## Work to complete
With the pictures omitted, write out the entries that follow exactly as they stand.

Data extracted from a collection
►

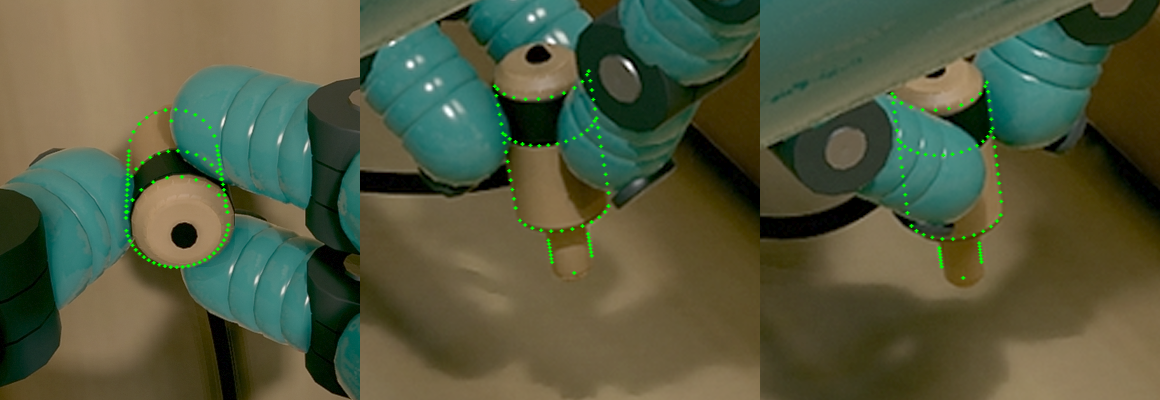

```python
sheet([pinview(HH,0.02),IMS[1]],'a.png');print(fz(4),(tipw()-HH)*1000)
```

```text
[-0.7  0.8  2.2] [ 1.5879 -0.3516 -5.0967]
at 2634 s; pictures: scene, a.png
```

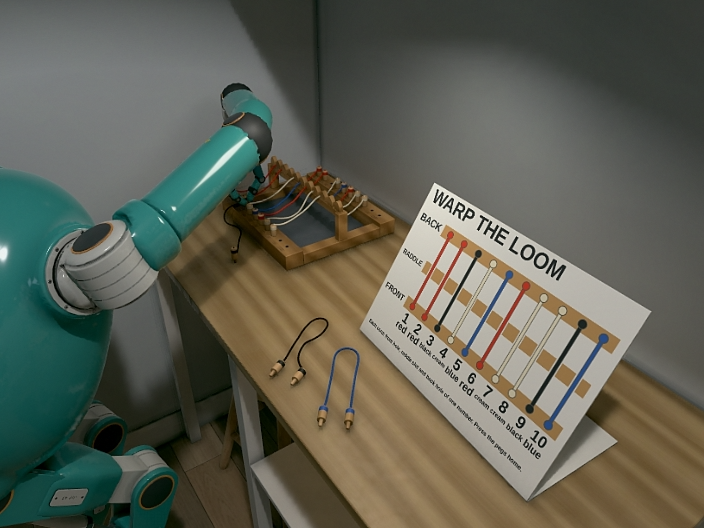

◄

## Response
```python
sheet([pinview(HH,0.02),IMS[1]],'a.png');print(fz(4),(tipw()-HH)*1000)
```

```text
[-0.7  0.8  2.2] [ 1.5879 -0.3516 -5.0967]
at 2634 s; pictures: scene, a.png
```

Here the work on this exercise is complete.